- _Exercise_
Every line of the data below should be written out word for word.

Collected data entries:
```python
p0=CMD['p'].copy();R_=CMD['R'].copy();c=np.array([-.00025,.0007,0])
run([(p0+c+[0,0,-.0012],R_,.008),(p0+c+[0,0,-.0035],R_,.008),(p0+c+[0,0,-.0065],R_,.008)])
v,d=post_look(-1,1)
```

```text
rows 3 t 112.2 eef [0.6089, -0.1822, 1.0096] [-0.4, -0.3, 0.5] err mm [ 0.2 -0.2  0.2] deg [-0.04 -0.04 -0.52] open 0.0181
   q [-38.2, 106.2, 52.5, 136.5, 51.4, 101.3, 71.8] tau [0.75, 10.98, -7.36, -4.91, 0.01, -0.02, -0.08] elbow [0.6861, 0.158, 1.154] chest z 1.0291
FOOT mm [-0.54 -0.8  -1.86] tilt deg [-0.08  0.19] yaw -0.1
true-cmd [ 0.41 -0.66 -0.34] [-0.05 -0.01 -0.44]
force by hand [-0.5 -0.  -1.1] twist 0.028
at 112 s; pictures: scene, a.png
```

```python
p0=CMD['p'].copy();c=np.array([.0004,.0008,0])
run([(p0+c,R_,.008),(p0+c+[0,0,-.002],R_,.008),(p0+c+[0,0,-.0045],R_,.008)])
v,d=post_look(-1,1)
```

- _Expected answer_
```python
p0=CMD['p'].copy();R_=CMD['R'].copy();c=np.array([-.00025,.0007,0])
run([(p0+c+[0,0,-.0012],R_,.008),(p0+c+[0,0,-.0035],R_,.008),(p0+c+[0,0,-.0065],R_,.008)])
v,d=post_look(-1,1)
```

```text
rows 3 t 112.2 eef [0.6089, -0.1822, 1.0096] [-0.4, -0.3, 0.5] err mm [ 0.2 -0.2  0.2] deg [-0.04 -0.04 -0.52] open 0.0181
   q [-38.2, 106.2, 52.5, 136.5, 51.4, 101.3, 71.8] tau [0.75, 10.98, -7.36, -4.91, 0.01, -0.02, -0.08] elbow [0.6861, 0.158, 1.154] chest z 1.0291
FOOT mm [-0.54 -0.8  -1.86] tilt deg [-0.08  0.19] yaw -0.1
true-cmd [ 0.41 -0.66 -0.34] [-0.05 -0.01 -0.44]
force by hand [-0.5 -0.  -1.1] twist 0.028
at 112 s; pictures: scene, a.png
```

```python
p0=CMD['p'].copy();c=np.array([.0004,.0008,0])
run([(p0+c,R_,.008),(p0+c+[0,0,-.002],R_,.008),(p0+c+[0,0,-.0045],R_,.008)])
v,d=post_look(-1,1)
```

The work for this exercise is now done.